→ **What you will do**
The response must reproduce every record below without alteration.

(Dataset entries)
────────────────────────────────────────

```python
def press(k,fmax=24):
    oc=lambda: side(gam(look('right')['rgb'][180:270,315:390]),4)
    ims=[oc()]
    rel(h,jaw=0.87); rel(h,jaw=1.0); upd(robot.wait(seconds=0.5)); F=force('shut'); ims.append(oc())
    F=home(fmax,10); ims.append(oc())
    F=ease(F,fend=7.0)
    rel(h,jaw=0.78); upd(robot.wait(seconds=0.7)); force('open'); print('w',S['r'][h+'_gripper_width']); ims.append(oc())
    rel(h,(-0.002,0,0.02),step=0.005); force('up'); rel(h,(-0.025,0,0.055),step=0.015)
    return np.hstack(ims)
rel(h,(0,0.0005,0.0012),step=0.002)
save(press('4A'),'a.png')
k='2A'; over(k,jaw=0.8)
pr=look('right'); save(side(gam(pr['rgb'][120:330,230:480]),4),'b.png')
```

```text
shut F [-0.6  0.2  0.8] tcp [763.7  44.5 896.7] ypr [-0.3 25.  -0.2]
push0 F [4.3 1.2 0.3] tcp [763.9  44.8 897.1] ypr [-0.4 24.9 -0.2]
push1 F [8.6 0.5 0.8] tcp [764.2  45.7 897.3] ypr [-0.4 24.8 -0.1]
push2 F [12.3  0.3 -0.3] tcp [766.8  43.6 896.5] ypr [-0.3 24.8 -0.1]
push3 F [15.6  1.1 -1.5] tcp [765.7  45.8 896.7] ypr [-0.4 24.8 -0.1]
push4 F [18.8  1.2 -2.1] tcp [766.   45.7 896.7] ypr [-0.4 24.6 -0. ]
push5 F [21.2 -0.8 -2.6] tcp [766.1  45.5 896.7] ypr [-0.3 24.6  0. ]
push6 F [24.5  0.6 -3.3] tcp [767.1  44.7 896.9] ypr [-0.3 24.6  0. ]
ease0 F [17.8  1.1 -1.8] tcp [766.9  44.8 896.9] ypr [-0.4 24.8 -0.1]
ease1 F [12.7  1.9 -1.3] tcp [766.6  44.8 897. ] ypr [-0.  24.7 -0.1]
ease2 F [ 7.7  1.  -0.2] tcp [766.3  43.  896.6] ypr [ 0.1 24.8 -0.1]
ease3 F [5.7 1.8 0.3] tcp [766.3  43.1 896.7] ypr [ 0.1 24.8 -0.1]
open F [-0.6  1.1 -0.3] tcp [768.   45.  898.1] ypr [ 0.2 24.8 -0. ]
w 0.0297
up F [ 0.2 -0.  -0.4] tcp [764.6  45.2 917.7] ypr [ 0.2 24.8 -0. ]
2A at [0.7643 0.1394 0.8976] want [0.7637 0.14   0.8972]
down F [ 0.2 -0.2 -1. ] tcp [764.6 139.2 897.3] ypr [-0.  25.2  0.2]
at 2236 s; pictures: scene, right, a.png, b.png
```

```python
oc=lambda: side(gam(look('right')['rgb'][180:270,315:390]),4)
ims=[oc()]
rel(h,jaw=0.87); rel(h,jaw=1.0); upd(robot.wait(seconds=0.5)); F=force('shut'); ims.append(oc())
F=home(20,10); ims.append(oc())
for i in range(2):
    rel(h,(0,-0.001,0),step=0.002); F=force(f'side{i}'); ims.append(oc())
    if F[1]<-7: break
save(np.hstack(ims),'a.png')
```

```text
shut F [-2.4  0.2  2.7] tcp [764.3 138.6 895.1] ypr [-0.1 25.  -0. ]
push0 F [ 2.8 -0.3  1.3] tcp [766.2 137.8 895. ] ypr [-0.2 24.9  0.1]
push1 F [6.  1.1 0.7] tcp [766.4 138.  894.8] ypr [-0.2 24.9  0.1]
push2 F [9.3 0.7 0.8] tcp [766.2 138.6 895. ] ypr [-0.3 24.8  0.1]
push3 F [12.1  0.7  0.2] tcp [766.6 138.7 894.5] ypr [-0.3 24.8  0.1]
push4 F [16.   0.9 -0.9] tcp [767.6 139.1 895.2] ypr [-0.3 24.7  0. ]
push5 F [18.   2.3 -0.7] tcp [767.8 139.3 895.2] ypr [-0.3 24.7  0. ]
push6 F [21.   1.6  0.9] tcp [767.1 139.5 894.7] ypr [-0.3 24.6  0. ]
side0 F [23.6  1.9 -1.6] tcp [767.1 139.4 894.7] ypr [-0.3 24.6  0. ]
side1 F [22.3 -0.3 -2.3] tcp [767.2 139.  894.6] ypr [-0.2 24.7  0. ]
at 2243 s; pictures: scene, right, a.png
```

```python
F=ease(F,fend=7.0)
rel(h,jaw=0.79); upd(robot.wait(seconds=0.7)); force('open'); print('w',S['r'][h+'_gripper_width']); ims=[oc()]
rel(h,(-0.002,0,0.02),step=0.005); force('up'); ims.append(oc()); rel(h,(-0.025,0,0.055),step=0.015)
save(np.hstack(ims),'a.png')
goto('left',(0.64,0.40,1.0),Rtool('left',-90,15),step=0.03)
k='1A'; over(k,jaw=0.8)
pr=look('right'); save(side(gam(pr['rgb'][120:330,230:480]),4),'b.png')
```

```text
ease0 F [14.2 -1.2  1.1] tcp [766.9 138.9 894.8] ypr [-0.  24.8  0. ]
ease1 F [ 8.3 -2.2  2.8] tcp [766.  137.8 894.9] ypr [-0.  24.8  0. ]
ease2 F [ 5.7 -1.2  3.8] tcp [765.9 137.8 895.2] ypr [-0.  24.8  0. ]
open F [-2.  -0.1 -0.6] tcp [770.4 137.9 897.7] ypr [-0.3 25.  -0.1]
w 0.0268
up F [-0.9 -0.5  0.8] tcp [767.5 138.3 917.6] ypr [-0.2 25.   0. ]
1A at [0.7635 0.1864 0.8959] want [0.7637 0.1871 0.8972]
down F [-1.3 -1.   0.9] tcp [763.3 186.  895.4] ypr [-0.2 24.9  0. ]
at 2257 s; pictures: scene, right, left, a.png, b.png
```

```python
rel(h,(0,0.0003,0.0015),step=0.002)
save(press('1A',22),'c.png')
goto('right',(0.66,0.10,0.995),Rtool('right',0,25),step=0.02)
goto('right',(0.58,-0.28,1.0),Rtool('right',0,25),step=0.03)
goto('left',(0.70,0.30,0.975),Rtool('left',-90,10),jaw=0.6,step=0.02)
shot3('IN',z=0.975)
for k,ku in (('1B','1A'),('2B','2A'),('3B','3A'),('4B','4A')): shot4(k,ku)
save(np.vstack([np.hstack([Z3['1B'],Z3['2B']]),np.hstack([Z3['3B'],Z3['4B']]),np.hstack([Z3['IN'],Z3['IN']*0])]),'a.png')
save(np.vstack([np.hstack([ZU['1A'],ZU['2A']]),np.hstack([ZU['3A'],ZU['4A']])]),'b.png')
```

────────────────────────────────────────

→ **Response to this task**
```python
def press(k,fmax=24):
    oc=lambda: side(gam(look('right')['rgb'][180:270,315:390]),4)
    ims=[oc()]
    rel(h,jaw=0.87); rel(h,jaw=1.0); upd(robot.wait(seconds=0.5)); F=force('shut'); ims.append(oc())
    F=home(fmax,10); ims.append(oc())
    F=ease(F,fend=7.0)
    rel(h,jaw=0.78); upd(robot.wait(seconds=0.7)); force('open'); print('w',S['r'][h+'_gripper_width']); ims.append(oc())
    rel(h,(-0.002,0,0.02),step=0.005); force('up'); rel(h,(-0.025,0,0.055),step=0.015)
    return np.hstack(ims)
rel(h,(0,0.0005,0.0012),step=0.002)
save(press('4A'),'a.png')
k='2A'; over(k,jaw=0.8)
pr=look('right'); save(side(gam(pr['rgb'][120:330,230:480]),4),'b.png')
```

```text
shut F [-0.6  0.2  0.8] tcp [763.7  44.5 896.7] ypr [-0.3 25.  -0.2]
push0 F [4.3 1.2 0.3] tcp [763.9  44.8 897.1] ypr [-0.4 24.9 -0.2]
push1 F [8.6 0.5 0.8] tcp [764.2  45.7 897.3] ypr [-0.4 24.8 -0.1]
push2 F [12.3  0.3 -0.3] tcp [766.8  43.6 896.5] ypr [-0.3 24.8 -0.1]
push3 F [15.6  1.1 -1.5] tcp [765.7  45.8 896.7] ypr [-0.4 24.8 -0.1]
push4 F [18.8  1.2 -2.1] tcp [766.   45.7 896.7] ypr [-0.4 24.6 -0. ]
push5 F [21.2 -0.8 -2.6] tcp [766.1  45.5 896.7] ypr [-0.3 24.6  0. ]
push6 F [24.5  0.6 -3.3] tcp [767.1  44.7 896.9] ypr [-0.3 24.6  0. ]
ease0 F [17.8  1.1 -1.8] tcp [766.9  44.8 896.9] ypr [-0.4 24.8 -0.1]
ease1 F [12.7  1.9 -1.3] tcp [766.6  44.8 897. ] ypr [-0.  24.7 -0.1]
ease2 F [ 7.7  1.  -0.2] tcp [766.3  43.  896.6] ypr [ 0.1 24.8 -0.1]
ease3 F [5.7 1.8 0.3] tcp [766.3  43.1 896.7] ypr [ 0.1 24.8 -0.1]
open F [-0.6  1.1 -0.3] tcp [768.   45.  898.1] ypr [ 0.2 24.8 -0. ]
w 0.0297
up F [ 0.2 -0.  -0.4] tcp [764.6  45.2 917.7] ypr [ 0.2 24.8 -0. ]
2A at [0.7643 0.1394 0.8976] want [0.7637 0.14   0.8972]
down F [ 0.2 -0.2 -1. ] tcp [764.6 139.2 897.3] ypr [-0.  25.2  0.2]
at 2236 s; pictures: scene, right, a.png, b.png
```

```python
oc=lambda: side(gam(look('right')['rgb'][180:270,315:390]),4)
ims=[oc()]
rel(h,jaw=0.87); rel(h,jaw=1.0); upd(robot.wait(seconds=0.5)); F=force('shut'); ims.append(oc())
F=home(20,10); ims.append(oc())
for i in range(2):
    rel(h,(0,-0.001,0),step=0.002); F=force(f'side{i}'); ims.append(oc())
    if F[1]<-7: break
save(np.hstack(ims),'a.png')
```

```text
shut F [-2.4  0.2  2.7] tcp [764.3 138.6 895.1] ypr [-0.1 25.  -0. ]
push0 F [ 2.8 -0.3  1.3] tcp [766.2 137.8 895. ] ypr [-0.2 24.9  0.1]
push1 F [6.  1.1 0.7] tcp [766.4 138.  894.8] ypr [-0.2 24.9  0.1]
push2 F [9.3 0.7 0.8] tcp [766.2 138.6 895. ] ypr [-0.3 24.8  0.1]
push3 F [12.1  0.7  0.2] tcp [766.6 138.7 894.5] ypr [-0.3 24.8  0.1]
push4 F [16.   0.9 -0.9] tcp [767.6 139.1 895.2] ypr [-0.3 24.7  0. ]
push5 F [18.   2.3 -0.7] tcp [767.8 139.3 895.2] ypr [-0.3 24.7  0. ]
push6 F [21.   1.6  0.9] tcp [767.1 139.5 894.7] ypr [-0.3 24.6  0. ]
side0 F [23.6  1.9 -1.6] tcp [767.1 139.4 894.7] ypr [-0.3 24.6  0. ]
side1 F [22.3 -0.3 -2.3] tcp [767.2 139.  894.6] ypr [-0.2 24.7  0. ]
at 2243 s; pictures: scene, right, a.png
```

```python
F=ease(F,fend=7.0)
rel(h,jaw=0.79); upd(robot.wait(seconds=0.7)); force('open'); print('w',S['r'][h+'_gripper_width']); ims=[oc()]
rel(h,(-0.002,0,0.02),step=0.005); force('up'); ims.append(oc()); rel(h,(-0.025,0,0.055),step=0.015)
save(np.hstack(ims),'a.png')
goto('left',(0.64,0.40,1.0),Rtool('left',-90,15),step=0.03)
k='1A'; over(k,jaw=0.8)
pr=look('right'); save(side(gam(pr['rgb'][120:330,230:480]),4),'b.png')
```

```text
ease0 F [14.2 -1.2  1.1] tcp [766.9 138.9 894.8] ypr [-0.  24.8  0. ]
ease1 F [ 8.3 -2.2  2.8] tcp [766.  137.8 894.9] ypr [-0.  24.8  0. ]
ease2 F [ 5.7 -1.2  3.8] tcp [765.9 137.8 895.2] ypr [-0.  24.8  0. ]
open F [-2.  -0.1 -0.6] tcp [770.4 137.9 897.7] ypr [-0.3 25.  -0.1]
w 0.0268
up F [-0.9 -0.5  0.8] tcp [767.5 138.3 917.6] ypr [-0.2 25.   0. ]
1A at [0.7635 0.1864 0.8959] want [0.7637 0.1871 0.8972]
down F [-1.3 -1.   0.9] tcp [763.3 186.  895.4] ypr [-0.2 24.9  0. ]
at 2257 s; pictures: scene, right, left, a.png, b.png
```

```python
rel(h,(0,0.0003,0.0015),step=0.002)
save(press('1A',22),'c.png')
goto('right',(0.66,0.10,0.995),Rtool('right',0,25),step=0.02)
goto('right',(0.58,-0.28,1.0),Rtool('right',0,25),step=0.03)
goto('left',(0.70,0.30,0.975),Rtool('left',-90,10),jaw=0.6,step=0.02)
shot3('IN',z=0.975)
for k,ku in (('1B','1A'),('2B','2A'),('3B','3A'),('4B','4A')): shot4(k,ku)
save(np.vstack([np.hstack([Z3['1B'],Z3['2B']]),np.hstack([Z3['3B'],Z3['4B']]),np.hstack([Z3['IN'],Z3['IN']*0])]),'a.png')
save(np.vstack([np.hstack([ZU['1A'],ZU['2A']]),np.hstack([ZU['3A'],ZU['4A']])]),'b.png')
```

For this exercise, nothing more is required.